Тогда, пижоня, Ромасюсик достал из носка толстенную пачку денег и принялся шелестеть купюрами.
– Тока с вечера отпечатал, а уже высохли! Вот что значит теплое время года! – квохтал он.
– Не базарь, Базаров! На таможне пошутишь, – сказала хмурая проводница и, взяв за белье, ушла.
Внезапно чья-то ладонь будто невзначай легла Мефу на колено. В первую секунду Буслаев подумал, что это рука Дафны. Затем увидел браслеты на узком запястье, вздрогнул и поднял глаза на Прасковью. Загадочно улыбаясь, она смотрела в окно.
Меф испытал непонятное ему волнение. Ему хотелось и оставить руку, и сбросить ее. Эмоции заметались, как зерна в кофемолке. Пока Буслаев барахтался в этих глупых силках, Даф случайно наклонилась, чтобы выудить из-под столика кота, и первое, на что упал ее взгляд, была рука Прасковьи на колене у Мефа. Рука лежала на нем небрежно, по-хозяйски и, видимо, довольно давно. Так, во всяком случае, показалось Дафне.
Вспыхнув, Даф вскочила. Прасковья, играя бровями, перестала созерцать подмосковные ангары и с торжеством посмотрела на Дафну.
– Цто цлуцилось с нацей девоцкой? – пакостно сюсюкнул Ромасюсик.
Каждую секунду у него обнаруживались все новые речевые дефекты.
– Ничего! Пойду узнаю, есть ли чай, – сказала Даф, захлопывая за собой дверь.
Уже в коридоре, вспомнив растерянное лицо Мефа, Дафна поняла, что поступила поспешно и глупо, выставив себя ревнивой дурой.
«Она специально хотела нас поссорить. Хочет, чтобы я ревновала и злилась. Если ей удастся впрыснуть яд сомнения – полдела уже сделано. До Джанкоя мы живыми не доберемся», – сказала себе Даф.
Она заставила себя успокоиться и, вспомнив, что сказала Ромасюсику, отправилась за чаем. Поезд трясло на стыках. Приходилось придерживаться за поручни. У купе проводников стояла грустная старушка. В подстаканнике, который она держала, прыгал и звенел ложечкой стакан.
– Вы тоже за кипятком? – вежливо спросила Даф.
Старушка виновато улыбнулась.
– Я выросла за полярным кругом, где шесть месяцев ночь. Мне всю жизнь хотелось увидеть море, – сказала она.
От ее лучистых добрых глаз разбегались морщины. Даф ободряюще улыбнулась старушке и прошла к самовару. Самовар оказался безнадежно холодным. Поняв, что в ближайшие часы чая не предвидится, Дафна протиснулась к туалету. Ей хотелось помыть руки.

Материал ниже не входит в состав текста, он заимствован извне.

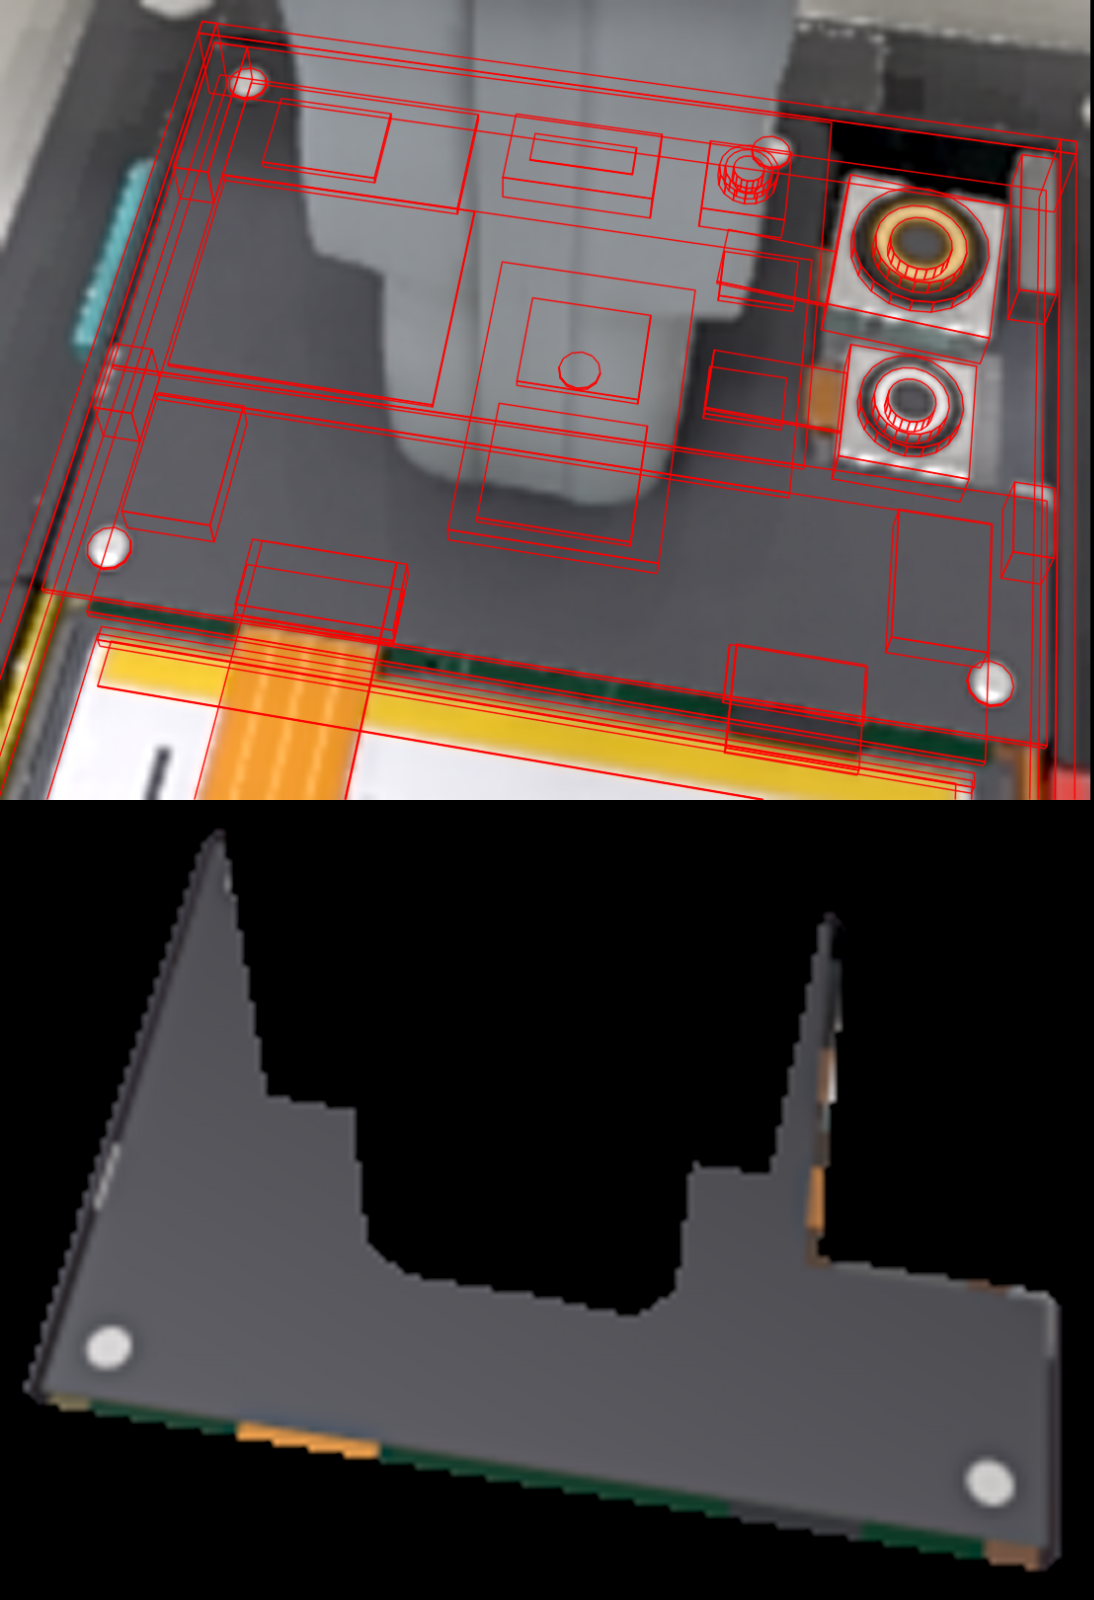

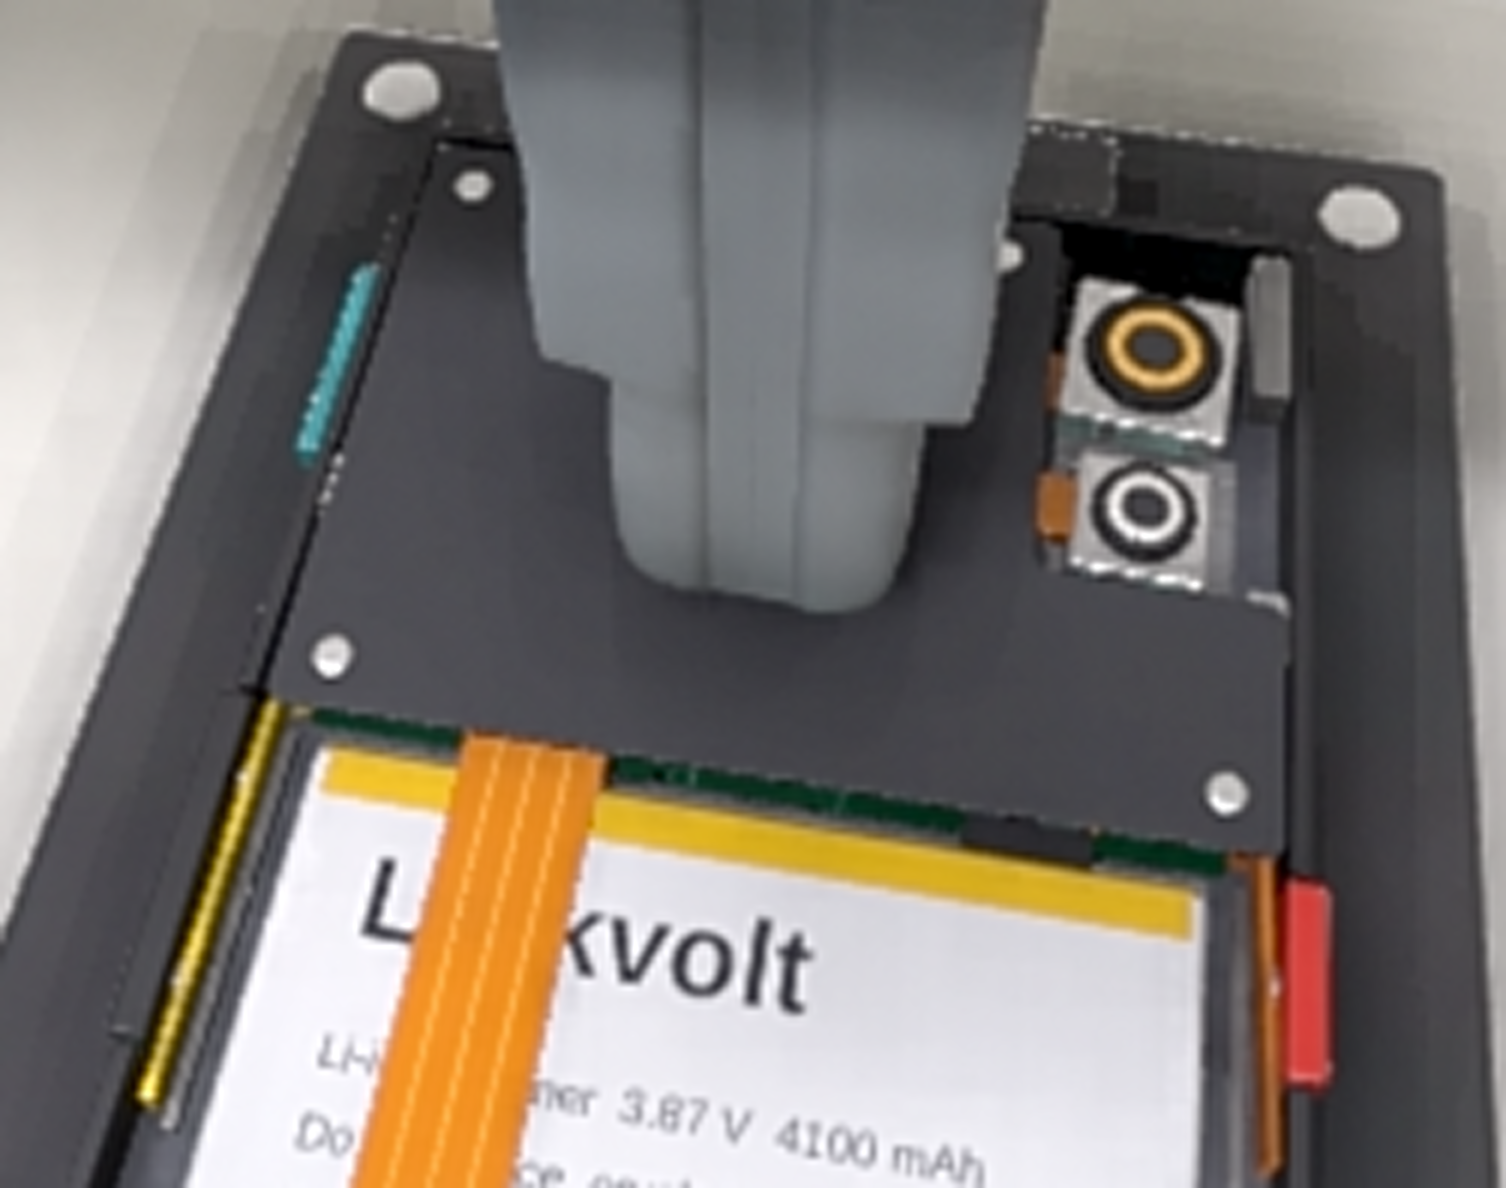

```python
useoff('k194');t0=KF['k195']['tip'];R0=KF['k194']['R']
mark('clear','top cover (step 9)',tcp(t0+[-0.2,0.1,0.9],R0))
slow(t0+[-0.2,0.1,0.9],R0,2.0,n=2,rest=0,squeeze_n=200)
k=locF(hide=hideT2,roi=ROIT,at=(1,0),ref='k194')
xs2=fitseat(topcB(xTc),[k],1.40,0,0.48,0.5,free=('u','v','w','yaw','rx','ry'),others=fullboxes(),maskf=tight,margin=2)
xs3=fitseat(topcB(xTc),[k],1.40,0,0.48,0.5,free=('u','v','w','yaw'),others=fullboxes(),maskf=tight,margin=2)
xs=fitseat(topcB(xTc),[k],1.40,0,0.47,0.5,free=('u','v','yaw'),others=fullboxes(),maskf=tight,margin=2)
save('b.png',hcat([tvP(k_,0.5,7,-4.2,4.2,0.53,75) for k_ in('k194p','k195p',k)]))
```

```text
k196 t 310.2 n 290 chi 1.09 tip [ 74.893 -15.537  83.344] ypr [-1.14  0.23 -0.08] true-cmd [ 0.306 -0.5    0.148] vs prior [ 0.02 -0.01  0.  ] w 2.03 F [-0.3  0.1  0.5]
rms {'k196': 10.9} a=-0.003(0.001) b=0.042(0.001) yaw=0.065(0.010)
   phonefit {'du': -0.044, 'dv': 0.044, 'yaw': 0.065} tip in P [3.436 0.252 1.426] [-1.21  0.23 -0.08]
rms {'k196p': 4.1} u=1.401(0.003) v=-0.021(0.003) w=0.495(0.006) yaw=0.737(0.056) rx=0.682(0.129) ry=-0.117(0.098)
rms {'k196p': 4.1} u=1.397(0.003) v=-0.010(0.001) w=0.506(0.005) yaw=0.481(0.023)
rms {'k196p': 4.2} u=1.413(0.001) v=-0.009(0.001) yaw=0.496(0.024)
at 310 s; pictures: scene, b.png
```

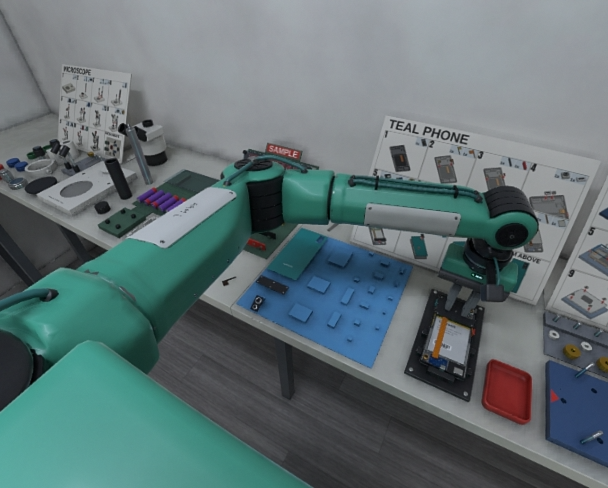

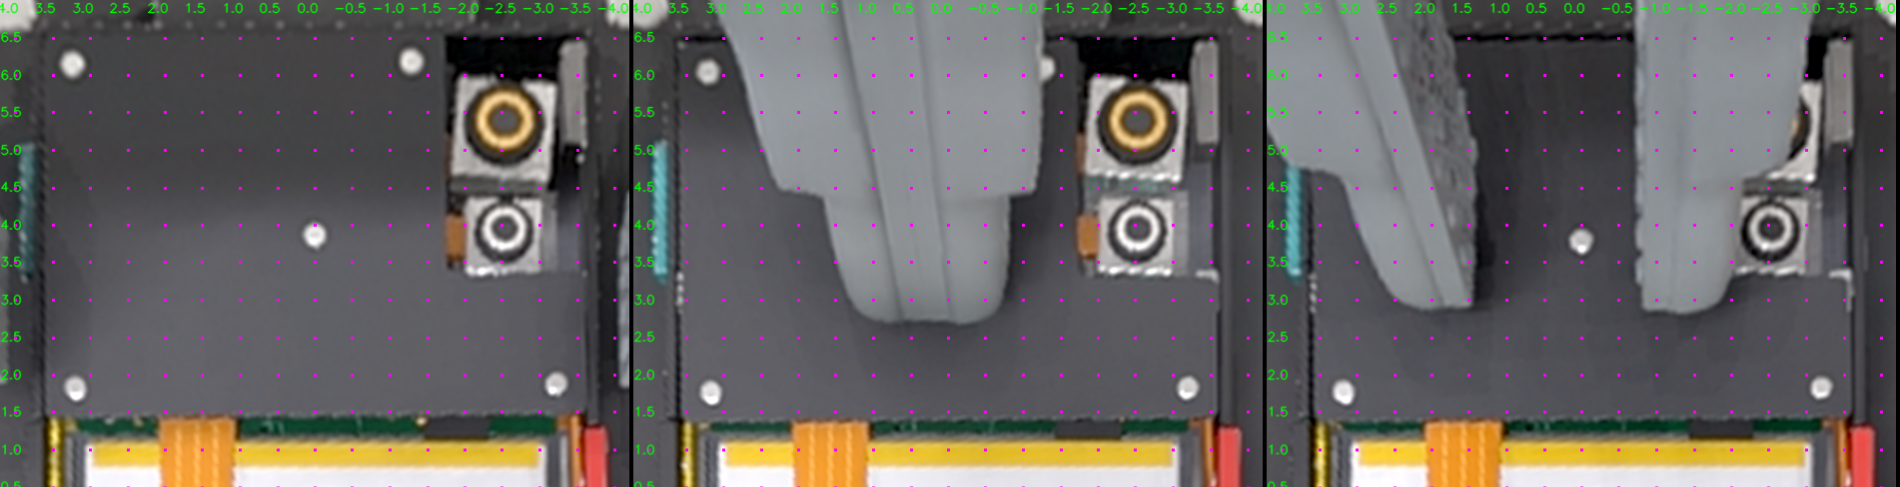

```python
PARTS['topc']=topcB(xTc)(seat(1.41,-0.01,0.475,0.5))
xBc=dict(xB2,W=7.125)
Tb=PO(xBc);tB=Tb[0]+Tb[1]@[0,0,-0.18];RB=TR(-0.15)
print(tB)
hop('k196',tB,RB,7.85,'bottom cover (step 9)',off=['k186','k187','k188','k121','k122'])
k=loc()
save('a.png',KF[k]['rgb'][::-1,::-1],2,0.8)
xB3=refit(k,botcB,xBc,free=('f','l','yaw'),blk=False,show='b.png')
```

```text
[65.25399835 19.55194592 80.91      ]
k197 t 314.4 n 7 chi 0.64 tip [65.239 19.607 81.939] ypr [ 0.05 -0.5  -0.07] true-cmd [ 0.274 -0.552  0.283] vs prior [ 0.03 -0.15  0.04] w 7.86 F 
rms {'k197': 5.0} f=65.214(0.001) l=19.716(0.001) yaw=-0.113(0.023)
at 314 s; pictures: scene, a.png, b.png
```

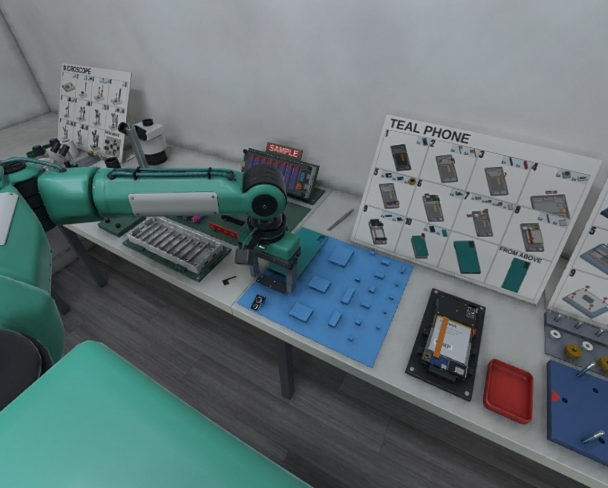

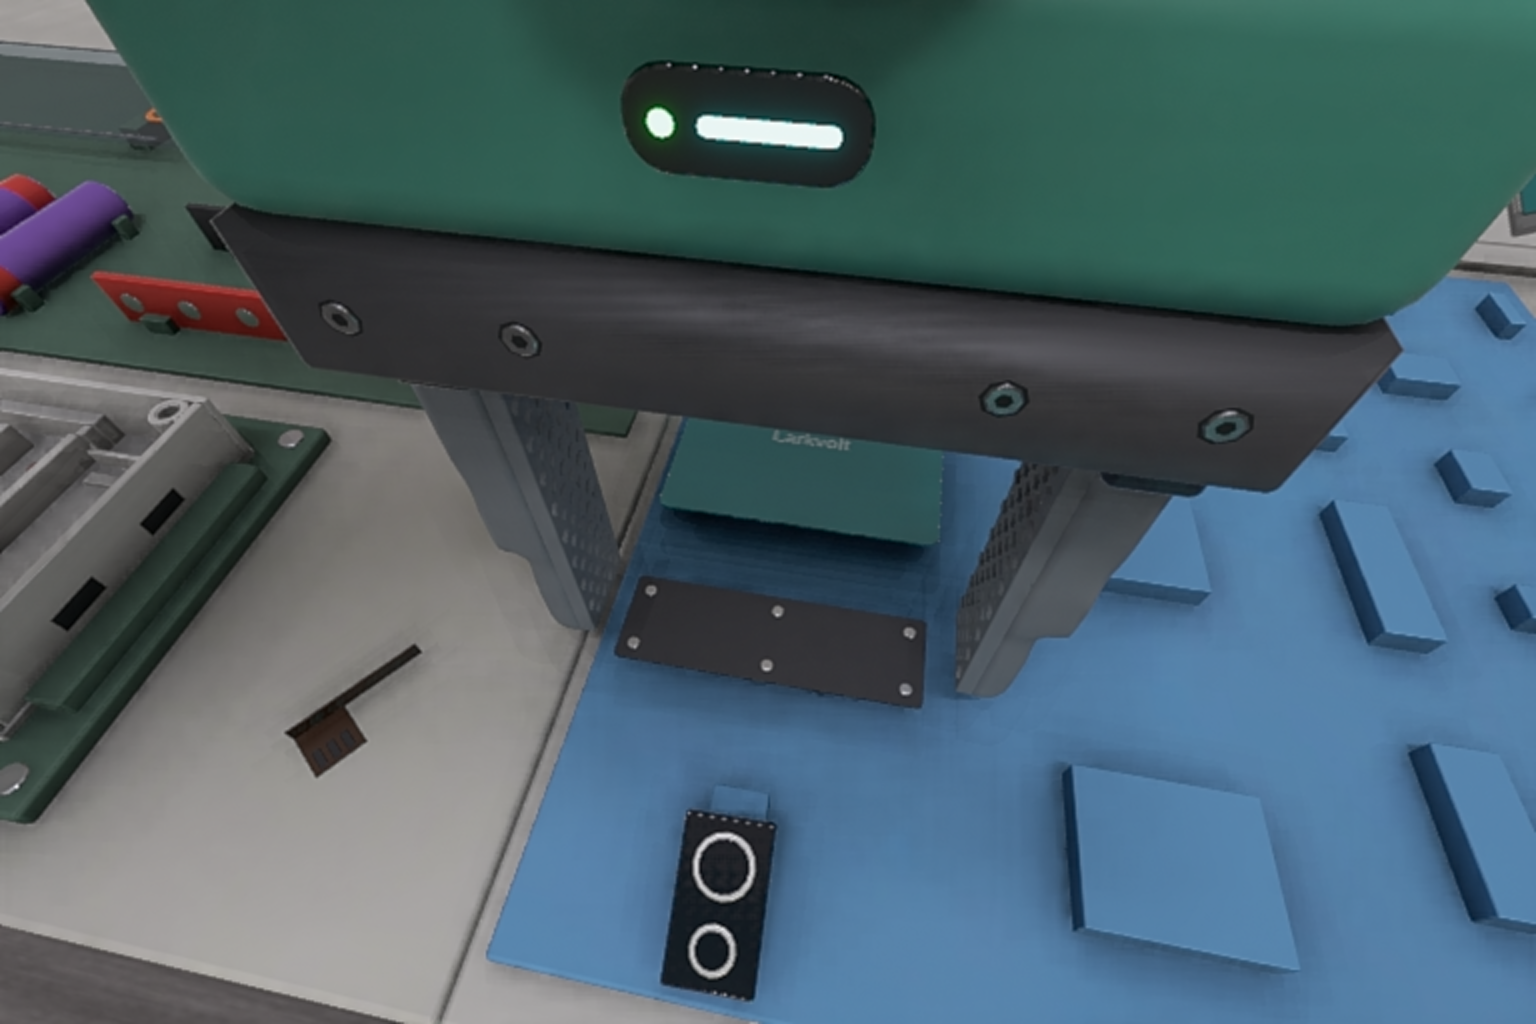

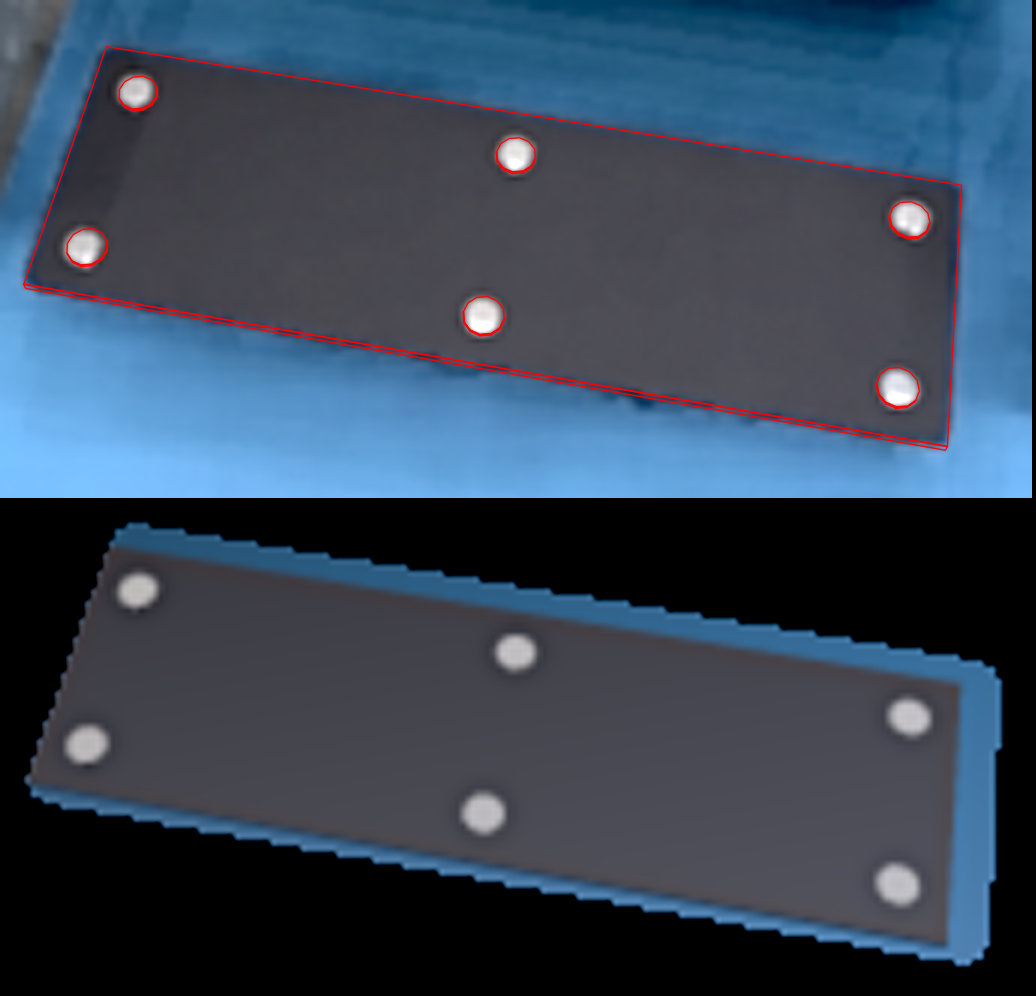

У туалета Даф натолкнулась на молодого человека студенческого вида с ежиком темных волос. На шее у него болталось полотенце. Зубная щетка была залихватски заткнута за ухо.
– Э-э… – произнесла Даф. – Вы тоже туда? Я за вами.
– Я вырос за полярным кругом, где шесть месяцев ночь. Мне всю жизнь хотелось увидеть море, – вежливо объяснил Дафне молодой человек.
Дафна натянуто улыбнулась и метнулась в тамбур. В тамбуре мрачно покуривал здоровенный детина, руки и даже шея которого были покрыты татуировкой. Даф попятилась, прикидывая, успеет ли она выхватить флейту.